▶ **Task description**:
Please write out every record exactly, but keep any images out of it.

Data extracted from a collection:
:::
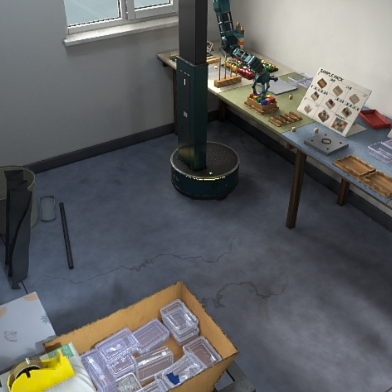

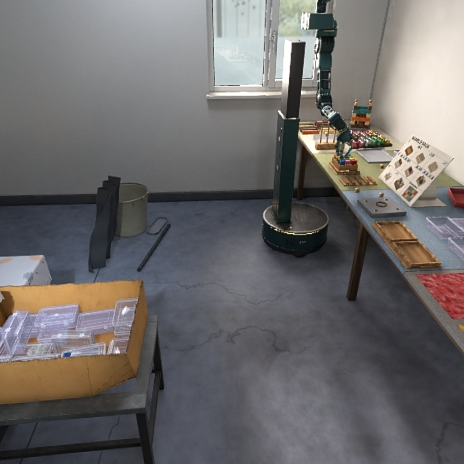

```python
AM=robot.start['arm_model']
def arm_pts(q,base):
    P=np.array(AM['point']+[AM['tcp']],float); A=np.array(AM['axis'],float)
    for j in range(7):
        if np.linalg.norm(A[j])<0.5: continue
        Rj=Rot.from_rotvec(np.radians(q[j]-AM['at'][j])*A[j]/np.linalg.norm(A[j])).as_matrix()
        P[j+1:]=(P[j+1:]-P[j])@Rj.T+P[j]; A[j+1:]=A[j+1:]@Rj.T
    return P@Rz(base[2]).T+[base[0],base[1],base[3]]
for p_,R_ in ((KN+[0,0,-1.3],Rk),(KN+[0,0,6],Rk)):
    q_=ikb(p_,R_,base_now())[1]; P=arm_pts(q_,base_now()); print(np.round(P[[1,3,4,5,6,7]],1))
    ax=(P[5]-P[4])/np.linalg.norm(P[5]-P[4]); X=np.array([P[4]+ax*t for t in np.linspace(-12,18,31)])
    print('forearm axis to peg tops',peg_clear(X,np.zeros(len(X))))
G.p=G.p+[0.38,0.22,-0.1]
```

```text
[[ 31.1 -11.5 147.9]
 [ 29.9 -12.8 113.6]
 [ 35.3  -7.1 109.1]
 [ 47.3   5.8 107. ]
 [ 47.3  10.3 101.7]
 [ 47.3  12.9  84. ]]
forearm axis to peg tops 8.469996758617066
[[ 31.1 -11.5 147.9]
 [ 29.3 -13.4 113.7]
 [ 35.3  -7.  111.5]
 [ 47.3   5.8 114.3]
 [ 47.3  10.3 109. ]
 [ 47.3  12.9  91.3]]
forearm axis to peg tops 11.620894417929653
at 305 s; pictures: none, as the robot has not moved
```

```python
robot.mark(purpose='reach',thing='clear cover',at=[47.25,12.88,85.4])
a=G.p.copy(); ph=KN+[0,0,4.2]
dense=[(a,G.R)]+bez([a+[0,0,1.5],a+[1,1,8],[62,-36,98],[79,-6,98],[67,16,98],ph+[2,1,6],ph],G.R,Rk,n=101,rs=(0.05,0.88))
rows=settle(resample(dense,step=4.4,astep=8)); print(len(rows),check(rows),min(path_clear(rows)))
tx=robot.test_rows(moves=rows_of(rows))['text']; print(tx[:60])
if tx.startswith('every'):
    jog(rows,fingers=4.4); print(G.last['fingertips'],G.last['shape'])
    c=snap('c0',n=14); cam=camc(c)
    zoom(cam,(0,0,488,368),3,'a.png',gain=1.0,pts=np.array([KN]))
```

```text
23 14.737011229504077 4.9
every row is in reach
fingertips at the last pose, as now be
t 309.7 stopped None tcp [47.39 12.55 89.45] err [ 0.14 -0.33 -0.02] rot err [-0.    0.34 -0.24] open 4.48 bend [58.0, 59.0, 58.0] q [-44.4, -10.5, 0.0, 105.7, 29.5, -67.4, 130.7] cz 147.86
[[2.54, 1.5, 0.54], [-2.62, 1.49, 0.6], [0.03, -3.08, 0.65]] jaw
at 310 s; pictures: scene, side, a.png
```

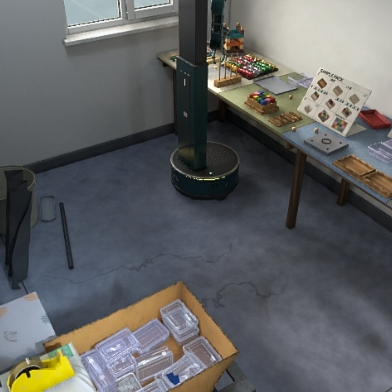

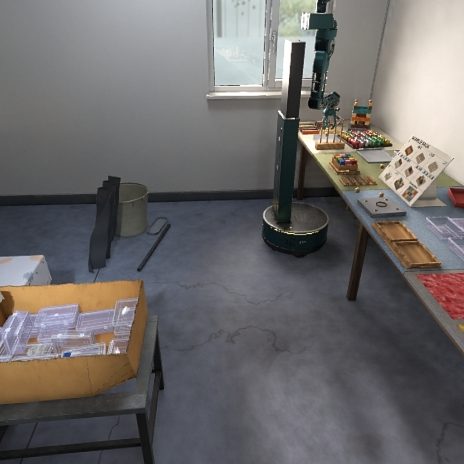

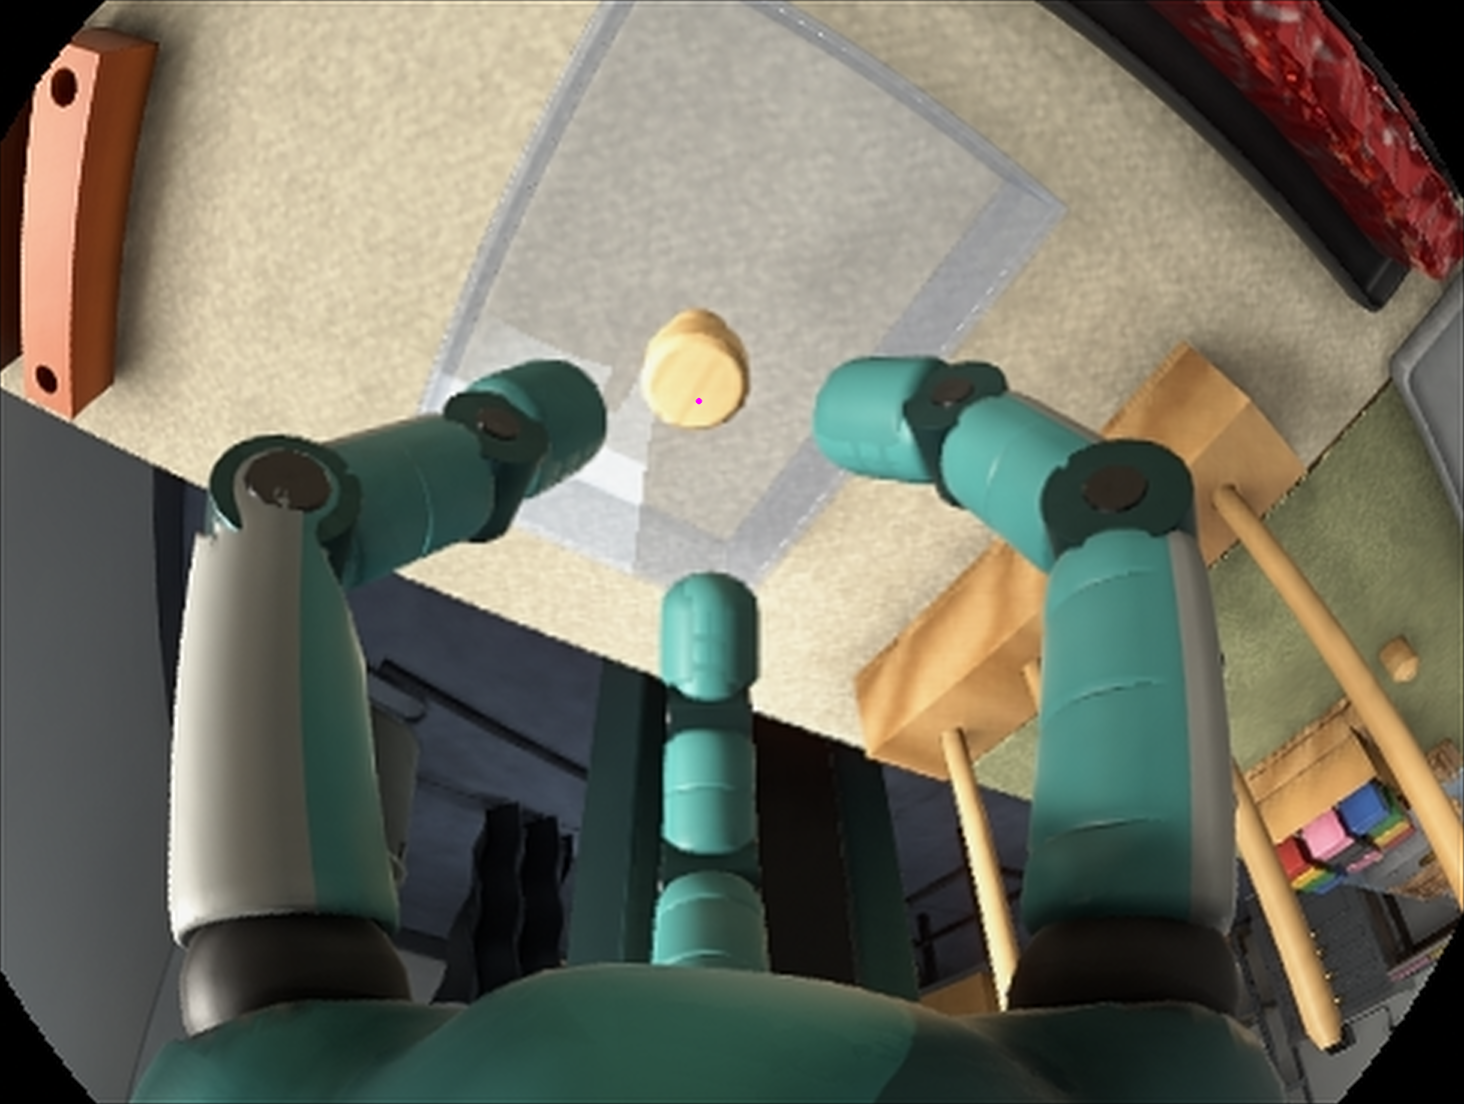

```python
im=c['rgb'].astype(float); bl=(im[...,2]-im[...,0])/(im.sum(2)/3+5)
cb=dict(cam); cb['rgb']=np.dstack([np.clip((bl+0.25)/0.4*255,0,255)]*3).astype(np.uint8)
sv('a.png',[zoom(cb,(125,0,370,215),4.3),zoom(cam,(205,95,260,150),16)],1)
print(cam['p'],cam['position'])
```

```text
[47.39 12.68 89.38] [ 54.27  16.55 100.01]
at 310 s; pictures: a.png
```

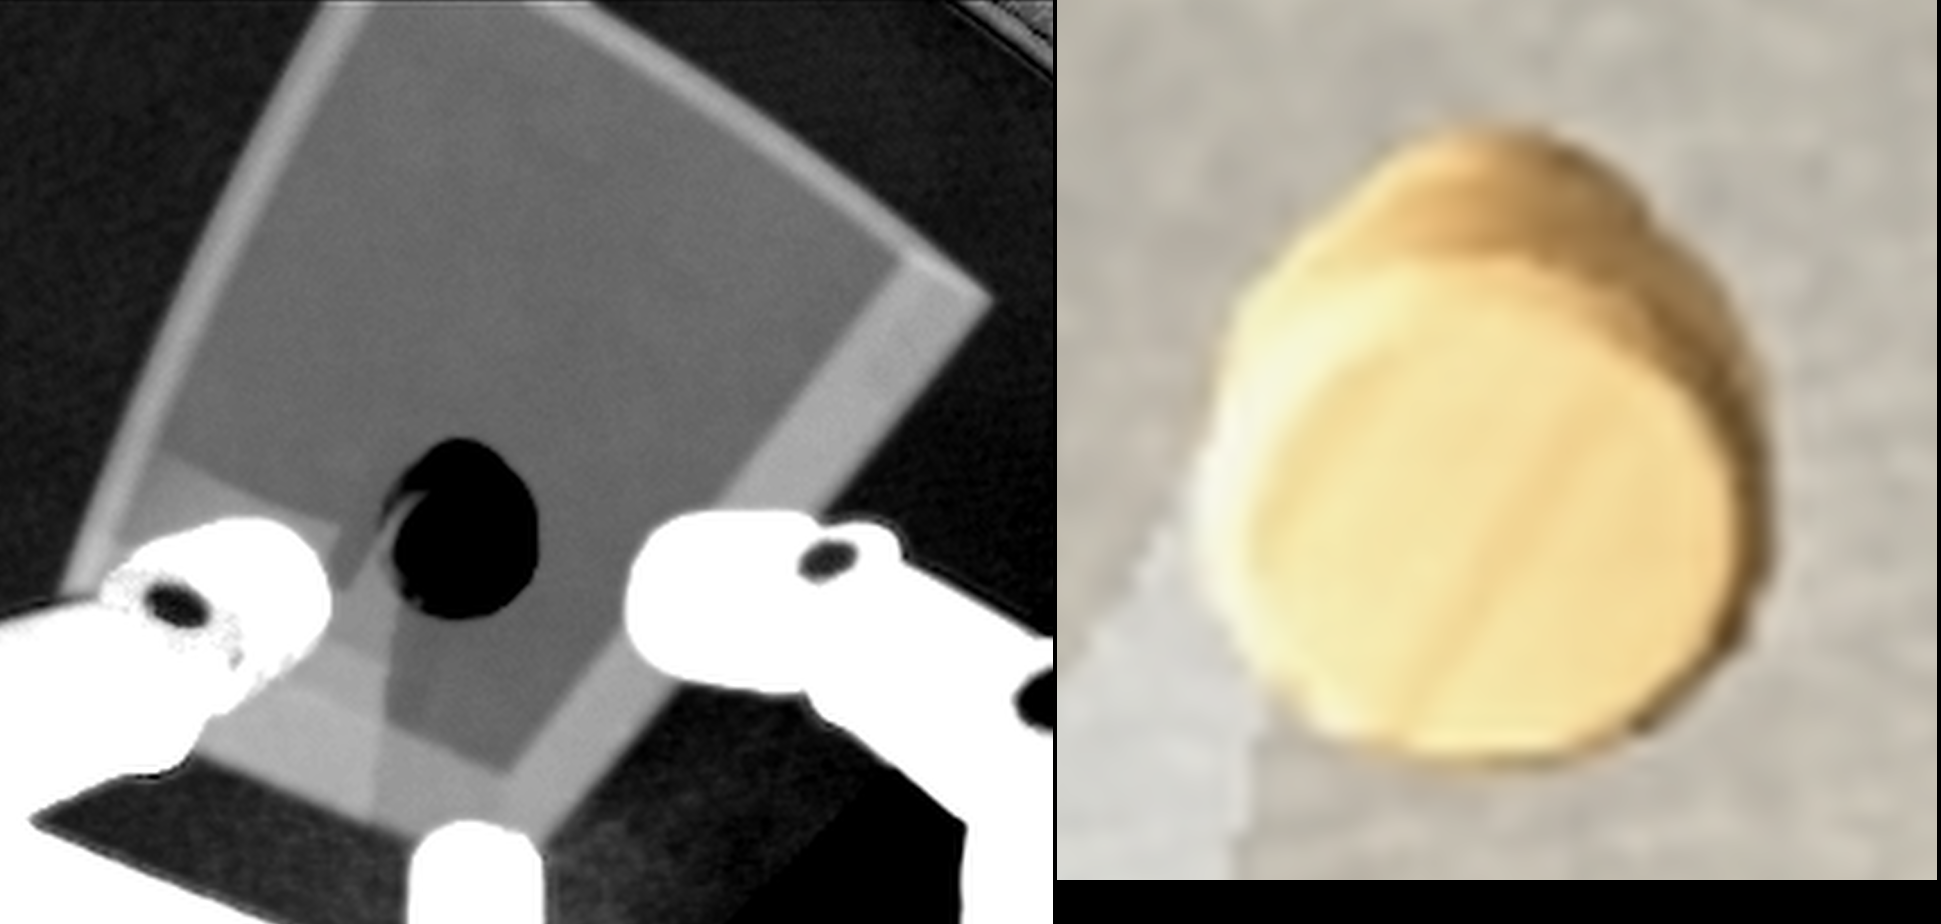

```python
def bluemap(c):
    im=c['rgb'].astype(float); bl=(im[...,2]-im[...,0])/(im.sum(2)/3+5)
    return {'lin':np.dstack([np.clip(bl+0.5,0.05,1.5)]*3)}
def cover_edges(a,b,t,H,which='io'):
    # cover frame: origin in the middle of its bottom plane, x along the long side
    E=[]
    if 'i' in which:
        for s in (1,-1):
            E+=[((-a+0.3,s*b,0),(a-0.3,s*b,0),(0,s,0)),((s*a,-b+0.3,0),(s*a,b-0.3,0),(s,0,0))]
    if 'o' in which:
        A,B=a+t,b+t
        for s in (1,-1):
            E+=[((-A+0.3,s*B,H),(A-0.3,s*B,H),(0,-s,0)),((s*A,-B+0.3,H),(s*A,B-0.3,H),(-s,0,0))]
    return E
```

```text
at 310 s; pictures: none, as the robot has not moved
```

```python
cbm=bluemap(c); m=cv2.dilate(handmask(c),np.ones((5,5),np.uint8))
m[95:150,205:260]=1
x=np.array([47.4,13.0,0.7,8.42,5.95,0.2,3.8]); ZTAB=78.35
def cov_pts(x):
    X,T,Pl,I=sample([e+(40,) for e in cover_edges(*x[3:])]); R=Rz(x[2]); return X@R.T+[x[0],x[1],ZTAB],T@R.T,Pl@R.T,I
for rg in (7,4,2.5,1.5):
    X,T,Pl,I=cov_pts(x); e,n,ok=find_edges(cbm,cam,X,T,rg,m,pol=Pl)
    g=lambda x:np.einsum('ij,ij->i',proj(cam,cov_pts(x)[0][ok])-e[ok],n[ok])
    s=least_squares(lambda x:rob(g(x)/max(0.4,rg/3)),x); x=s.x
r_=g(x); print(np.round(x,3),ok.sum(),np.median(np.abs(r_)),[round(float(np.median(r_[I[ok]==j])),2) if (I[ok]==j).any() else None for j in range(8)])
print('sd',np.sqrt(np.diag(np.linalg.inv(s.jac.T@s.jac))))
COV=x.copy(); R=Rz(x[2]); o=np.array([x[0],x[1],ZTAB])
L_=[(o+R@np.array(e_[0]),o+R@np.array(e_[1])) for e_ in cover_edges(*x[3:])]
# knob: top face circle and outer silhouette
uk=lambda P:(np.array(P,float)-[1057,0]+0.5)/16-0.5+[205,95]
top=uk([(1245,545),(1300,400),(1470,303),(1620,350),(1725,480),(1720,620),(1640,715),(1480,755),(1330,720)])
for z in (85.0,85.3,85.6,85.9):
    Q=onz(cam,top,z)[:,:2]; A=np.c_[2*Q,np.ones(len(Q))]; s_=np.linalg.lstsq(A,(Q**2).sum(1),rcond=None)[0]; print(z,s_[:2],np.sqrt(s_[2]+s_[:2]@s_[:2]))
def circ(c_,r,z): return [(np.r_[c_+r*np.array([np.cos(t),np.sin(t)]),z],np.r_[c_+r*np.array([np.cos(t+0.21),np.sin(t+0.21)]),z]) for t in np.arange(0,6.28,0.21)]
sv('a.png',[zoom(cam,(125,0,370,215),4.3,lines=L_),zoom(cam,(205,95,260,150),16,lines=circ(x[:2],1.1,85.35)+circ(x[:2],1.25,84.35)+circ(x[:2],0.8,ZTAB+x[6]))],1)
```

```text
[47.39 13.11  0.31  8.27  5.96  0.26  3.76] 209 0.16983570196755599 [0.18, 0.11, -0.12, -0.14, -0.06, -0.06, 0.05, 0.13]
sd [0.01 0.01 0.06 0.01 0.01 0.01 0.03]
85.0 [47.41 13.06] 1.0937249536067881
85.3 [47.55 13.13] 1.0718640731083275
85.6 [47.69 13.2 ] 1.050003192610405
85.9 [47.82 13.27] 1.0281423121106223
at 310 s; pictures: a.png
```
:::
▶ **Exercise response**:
```python
AM=robot.start['arm_model']
def arm_pts(q,base):
    P=np.array(AM['point']+[AM['tcp']],float); A=np.array(AM['axis'],float)
    for j in range(7):
        if np.linalg.norm(A[j])<0.5: continue
        Rj=Rot.from_rotvec(np.radians(q[j]-AM['at'][j])*A[j]/np.linalg.norm(A[j])).as_matrix()
        P[j+1:]=(P[j+1:]-P[j])@Rj.T+P[j]; A[j+1:]=A[j+1:]@Rj.T
    return P@Rz(base[2]).T+[base[0],base[1],base[3]]
for p_,R_ in ((KN+[0,0,-1.3],Rk),(KN+[0,0,6],Rk)):
    q_=ikb(p_,R_,base_now())[1]; P=arm_pts(q_,base_now()); print(np.round(P[[1,3,4,5,6,7]],1))
    ax=(P[5]-P[4])/np.linalg.norm(P[5]-P[4]); X=np.array([P[4]+ax*t for t in np.linspace(-12,18,31)])
    print('forearm axis to peg tops',peg_clear(X,np.zeros(len(X))))
G.p=G.p+[0.38,0.22,-0.1]
```

```text
[[ 31.1 -11.5 147.9]
 [ 29.9 -12.8 113.6]
 [ 35.3  -7.1 109.1]
 [ 47.3   5.8 107. ]
 [ 47.3  10.3 101.7]
 [ 47.3  12.9  84. ]]
forearm axis to peg tops 8.469996758617066
[[ 31.1 -11.5 147.9]
 [ 29.3 -13.4 113.7]
 [ 35.3  -7.  111.5]
 [ 47.3   5.8 114.3]
 [ 47.3  10.3 109. ]
 [ 47.3  12.9  91.3]]
forearm axis to peg tops 11.620894417929653
at 305 s; pictures: none, as the robot has not moved
```

```python
robot.mark(purpose='reach',thing='clear cover',at=[47.25,12.88,85.4])
a=G.p.copy(); ph=KN+[0,0,4.2]
dense=[(a,G.R)]+bez([a+[0,0,1.5],a+[1,1,8],[62,-36,98],[79,-6,98],[67,16,98],ph+[2,1,6],ph],G.R,Rk,n=101,rs=(0.05,0.88))
rows=settle(resample(dense,step=4.4,astep=8)); print(len(rows),check(rows),min(path_clear(rows)))
tx=robot.test_rows(moves=rows_of(rows))['text']; print(tx[:60])
if tx.startswith('every'):
    jog(rows,fingers=4.4); print(G.last['fingertips'],G.last['shape'])
    c=snap('c0',n=14); cam=camc(c)
    zoom(cam,(0,0,488,368),3,'a.png',gain=1.0,pts=np.array([KN]))
```

```text
23 14.737011229504077 4.9
every row is in reach
fingertips at the last pose, as now be
t 309.7 stopped None tcp [47.39 12.55 89.45] err [ 0.14 -0.33 -0.02] rot err [-0.    0.34 -0.24] open 4.48 bend [58.0, 59.0, 58.0] q [-44.4, -10.5, 0.0, 105.7, 29.5, -67.4, 130.7] cz 147.86
[[2.54, 1.5, 0.54], [-2.62, 1.49, 0.6], [0.03, -3.08, 0.65]] jaw
at 310 s; pictures: scene, side, a.png
```




```python
im=c['rgb'].astype(float); bl=(im[...,2]-im[...,0])/(im.sum(2)/3+5)
cb=dict(cam); cb['rgb']=np.dstack([np.clip((bl+0.25)/0.4*255,0,255)]*3).astype(np.uint8)
sv('a.png',[zoom(cb,(125,0,370,215),4.3),zoom(cam,(205,95,260,150),16)],1)
print(cam['p'],cam['position'])
```

```text
[47.39 12.68 89.38] [ 54.27  16.55 100.01]
at 310 s; pictures: a.png
```


```python
def bluemap(c):
    im=c['rgb'].astype(float); bl=(im[...,2]-im[...,0])/(im.sum(2)/3+5)
    return {'lin':np.dstack([np.clip(bl+0.5,0.05,1.5)]*3)}
def cover_edges(a,b,t,H,which='io'):
    # cover frame: origin in the middle of its bottom plane, x along the long side
    E=[]
    if 'i' in which:
        for s in (1,-1):
            E+=[((-a+0.3,s*b,0),(a-0.3,s*b,0),(0,s,0)),((s*a,-b+0.3,0),(s*a,b-0.3,0),(s,0,0))]
    if 'o' in which:
        A,B=a+t,b+t
        for s in (1,-1):
            E+=[((-A+0.3,s*B,H),(A-0.3,s*B,H),(0,-s,0)),((s*A,-B+0.3,H),(s*A,B-0.3,H),(-s,0,0))]
    return E
```

```text
at 310 s; pictures: none, as the robot has not moved
```

```python
cbm=bluemap(c); m=cv2.dilate(handmask(c),np.ones((5,5),np.uint8))
m[95:150,205:260]=1
x=np.array([47.4,13.0,0.7,8.42,5.95,0.2,3.8]); ZTAB=78.35
def cov_pts(x):
    X,T,Pl,I=sample([e+(40,) for e in cover_edges(*x[3:])]); R=Rz(x[2]); return X@R.T+[x[0],x[1],ZTAB],T@R.T,Pl@R.T,I
for rg in (7,4,2.5,1.5):
    X,T,Pl,I=cov_pts(x); e,n,ok=find_edges(cbm,cam,X,T,rg,m,pol=Pl)
    g=lambda x:np.einsum('ij,ij->i',proj(cam,cov_pts(x)[0][ok])-e[ok],n[ok])
    s=least_squares(lambda x:rob(g(x)/max(0.4,rg/3)),x); x=s.x
r_=g(x); print(np.round(x,3),ok.sum(),np.median(np.abs(r_)),[round(float(np.median(r_[I[ok]==j])),2) if (I[ok]==j).any() else None for j in range(8)])
print('sd',np.sqrt(np.diag(np.linalg.inv(s.jac.T@s.jac))))
COV=x.copy(); R=Rz(x[2]); o=np.array([x[0],x[1],ZTAB])
L_=[(o+R@np.array(e_[0]),o+R@np.array(e_[1])) for e_ in cover_edges(*x[3:])]
# knob: top face circle and outer silhouette
uk=lambda P:(np.array(P,float)-[1057,0]+0.5)/16-0.5+[205,95]
top=uk([(1245,545),(1300,400),(1470,303),(1620,350),(1725,480),(1720,620),(1640,715),(1480,755),(1330,720)])
for z in (85.0,85.3,85.6,85.9):
    Q=onz(cam,top,z)[:,:2]; A=np.c_[2*Q,np.ones(len(Q))]; s_=np.linalg.lstsq(A,(Q**2).sum(1),rcond=None)[0]; print(z,s_[:2],np.sqrt(s_[2]+s_[:2]@s_[:2]))
def circ(c_,r,z): return [(np.r_[c_+r*np.array([np.cos(t),np.sin(t)]),z],np.r_[c_+r*np.array([np.cos(t+0.21),np.sin(t+0.21)]),z]) for t in np.arange(0,6.28,0.21)]
sv('a.png',[zoom(cam,(125,0,370,215),4.3,lines=L_),zoom(cam,(205,95,260,150),16,lines=circ(x[:2],1.1,85.35)+circ(x[:2],1.25,84.35)+circ(x[:2],0.8,ZTAB+x[6]))],1)
```

```text
[47.39 13.11  0.31  8.27  5.96  0.26  3.76] 209 0.16983570196755599 [0.18, 0.11, -0.12, -0.14, -0.06, -0.06, 0.05, 0.13]
sd [0.01 0.01 0.06 0.01 0.01 0.01 0.03]
85.0 [47.41 13.06] 1.0937249536067881
85.3 [47.55 13.13] 1.0718640731083275
85.6 [47.69 13.2 ] 1.050003192610405
85.9 [47.82 13.27] 1.0281423121106223
at 310 s; pictures: a.png
```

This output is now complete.